It’s been a very exciting past 12 months. Country Club | Los Angeles moved into the modernist landmark Buck House designed by RM Schindler. We use this space as a private project model where I produce art projects as well as performative projects, screenings, etc. Its been very well received as we sort of developed a new, more experimental model for a gallery project. Our inaugural project in the Buck House was last fall with a survey of works by the modernist graphic artist Charley Harper, followed by amazing projects with Tiffany Foundation Award recipient Beth Campbell, James Krone, Fritz Chesnut, and our current show with celebrated LA-based multimedia artist Kori Newkirk. In between these projects we hosted and produced many parties, events, screenings — more info about all of this can be found on our website. Coming up this fall, we have an amazing project in September with Jonah Freeman and Justin Lowe, infamous for their recreations of elicit spaces such as meth labs, drug dens, etc. They will be transforming the Buck House within this vernacular which will be a progression from their past projects at Deitch Projects in NYC in 2009 and their Meth Lab installation at Art Basel Miami in 2008. Following that will be a project, a survey of the seminal historical paintings, with one of the most important artistic and political figures in recent LA history, and a huge influence on many artists such as Shepard Fairey, Robbie Conal. Robbie became well known during the 1980s for plastering political posters all over LA, made from paintings he created in his studio. These are many of the paintings we’ll be showing. He is also included in an upcoming show at LA MOCA this fall.

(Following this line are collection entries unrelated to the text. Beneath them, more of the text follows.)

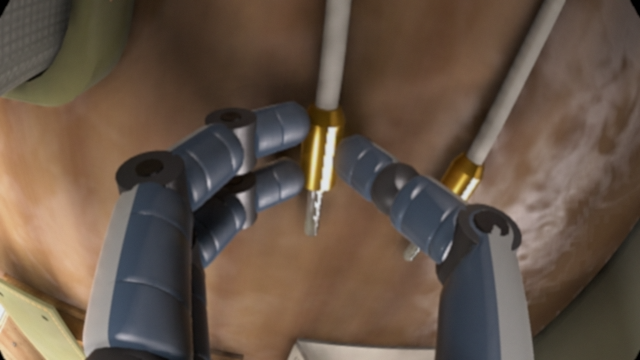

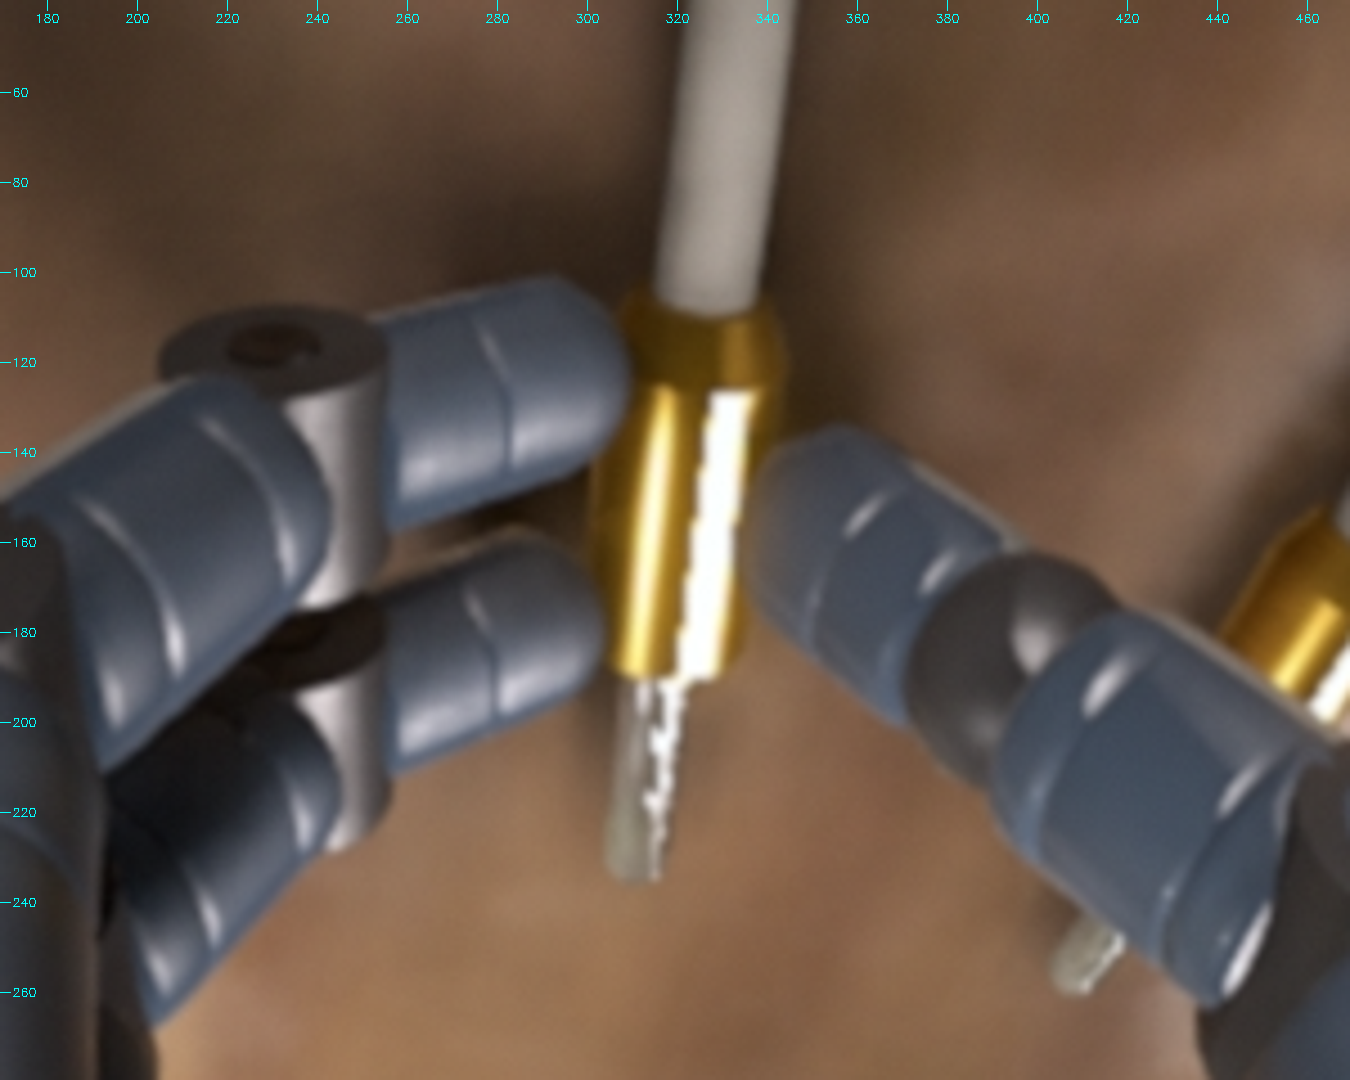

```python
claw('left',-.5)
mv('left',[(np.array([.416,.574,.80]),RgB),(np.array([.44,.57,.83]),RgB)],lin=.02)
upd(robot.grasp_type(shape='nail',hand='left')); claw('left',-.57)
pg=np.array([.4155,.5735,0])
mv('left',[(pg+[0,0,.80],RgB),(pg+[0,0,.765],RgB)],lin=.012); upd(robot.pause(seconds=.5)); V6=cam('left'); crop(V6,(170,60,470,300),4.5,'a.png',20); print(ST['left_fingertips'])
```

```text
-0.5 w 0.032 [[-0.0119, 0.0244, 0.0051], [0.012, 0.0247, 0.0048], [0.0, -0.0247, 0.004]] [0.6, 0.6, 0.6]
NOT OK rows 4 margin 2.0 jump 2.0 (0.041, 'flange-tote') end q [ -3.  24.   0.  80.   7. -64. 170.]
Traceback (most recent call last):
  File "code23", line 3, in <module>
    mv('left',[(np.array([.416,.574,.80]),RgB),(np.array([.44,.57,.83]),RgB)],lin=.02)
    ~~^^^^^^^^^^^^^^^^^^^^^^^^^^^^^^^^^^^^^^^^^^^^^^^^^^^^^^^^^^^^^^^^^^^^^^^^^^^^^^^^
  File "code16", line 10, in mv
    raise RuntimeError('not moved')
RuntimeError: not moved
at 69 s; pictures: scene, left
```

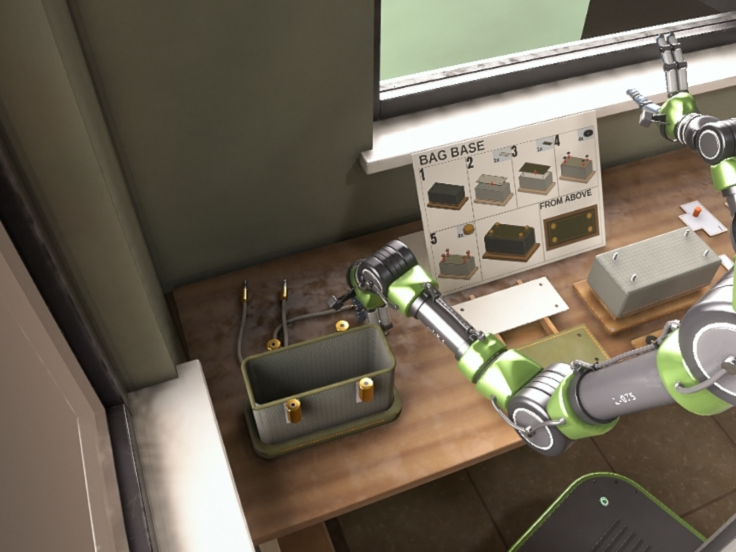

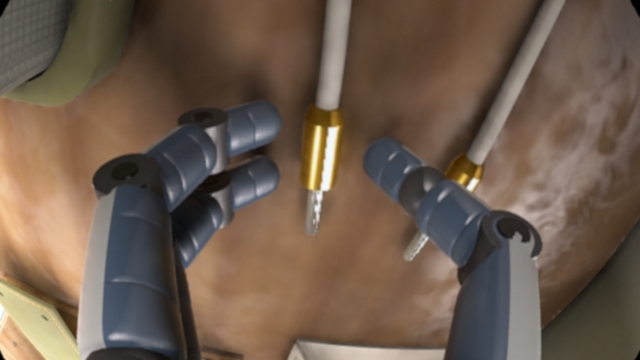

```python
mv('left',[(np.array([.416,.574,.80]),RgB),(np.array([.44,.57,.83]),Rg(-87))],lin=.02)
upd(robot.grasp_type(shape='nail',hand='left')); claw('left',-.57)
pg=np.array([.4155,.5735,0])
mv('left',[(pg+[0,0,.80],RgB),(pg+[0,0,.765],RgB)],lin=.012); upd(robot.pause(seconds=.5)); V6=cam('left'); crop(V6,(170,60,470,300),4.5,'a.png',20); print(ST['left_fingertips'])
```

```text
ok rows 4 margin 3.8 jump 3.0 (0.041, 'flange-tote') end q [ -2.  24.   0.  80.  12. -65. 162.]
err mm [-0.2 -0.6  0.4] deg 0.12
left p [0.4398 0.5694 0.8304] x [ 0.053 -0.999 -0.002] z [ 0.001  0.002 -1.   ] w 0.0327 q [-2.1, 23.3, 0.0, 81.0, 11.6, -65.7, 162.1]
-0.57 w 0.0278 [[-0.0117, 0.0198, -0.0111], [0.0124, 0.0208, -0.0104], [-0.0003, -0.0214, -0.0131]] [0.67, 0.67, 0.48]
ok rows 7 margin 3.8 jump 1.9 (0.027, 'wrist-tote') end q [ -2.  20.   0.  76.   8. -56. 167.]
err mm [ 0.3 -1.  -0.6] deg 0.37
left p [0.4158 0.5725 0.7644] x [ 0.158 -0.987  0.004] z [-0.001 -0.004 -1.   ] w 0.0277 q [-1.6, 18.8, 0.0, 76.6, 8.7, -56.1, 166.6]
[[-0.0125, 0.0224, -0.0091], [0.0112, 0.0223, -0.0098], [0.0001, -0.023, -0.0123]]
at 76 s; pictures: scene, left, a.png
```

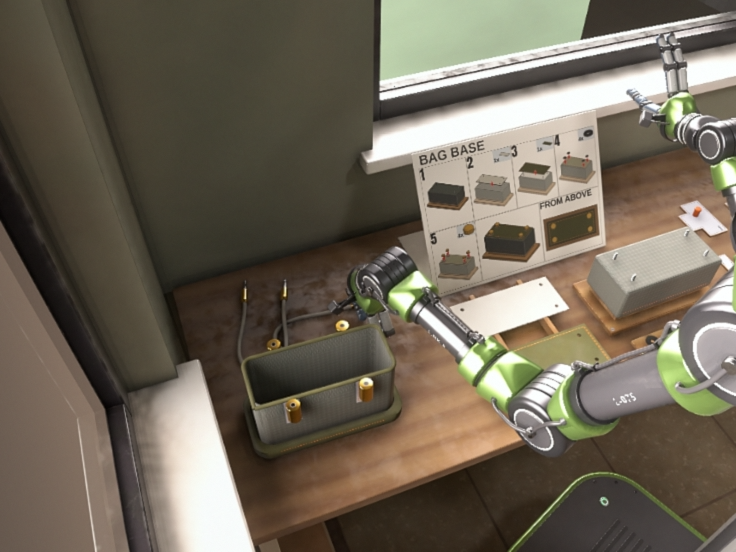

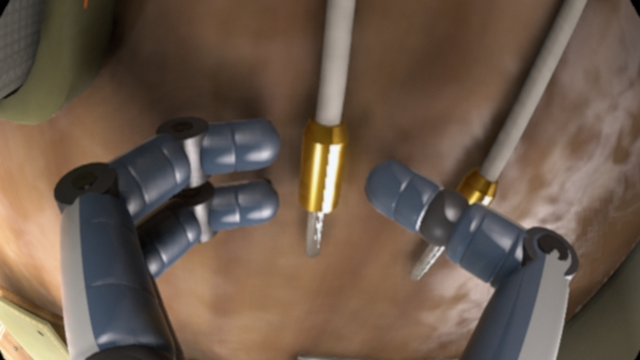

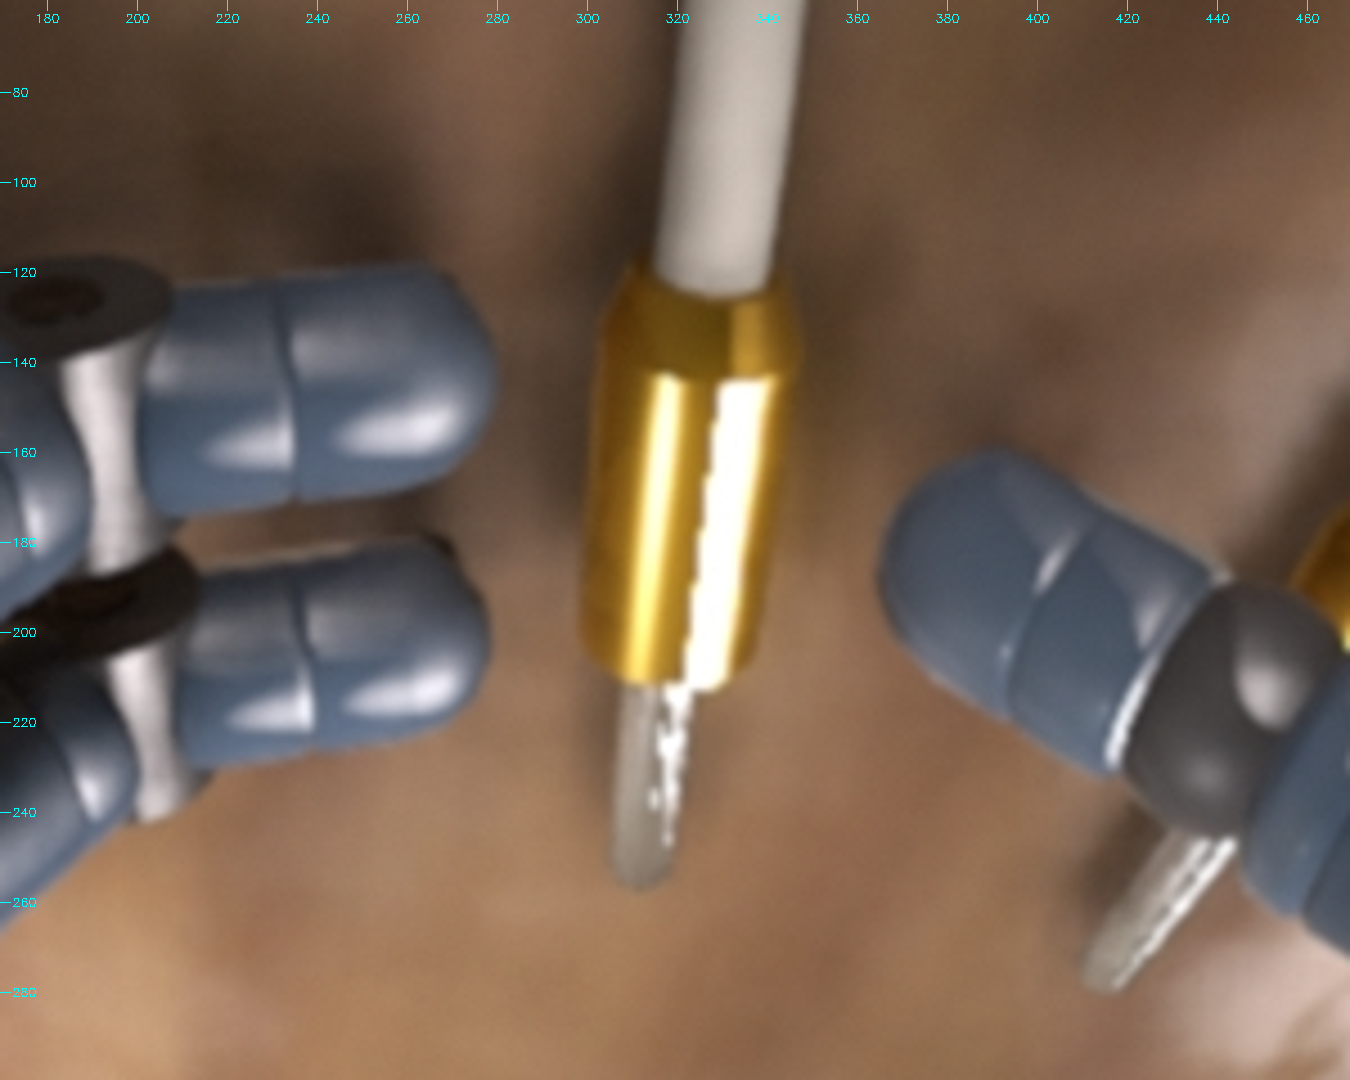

Country Club Projects-Cincinnati

Country Club | Cincinnati has produced a ton of great projects over the past year as well with acclaimed artists Aaron Morse, Gary Lee Boas, and a fantastic summer group show that just ended with a lot of talented artists including Dan Attoe, Karl Haendel, Adam McEwen, EV Day, Clare Rojas, Hank Willis Thomas, and many others. W also produced a large outdoor mural project with Shepard Fairey for the Miami Art Museum at Art Basel Miami Beach this past December, and some outdoor murals with the Contemporary Arts Center Cincinnati [where Beautiful Losers originated] that Shepard produced concurrent with his retrospective on Supply and Demand, view at the CAC. Later this fall, we’ve got a great project lined up with Steve Powers for the Cincinnati space as well.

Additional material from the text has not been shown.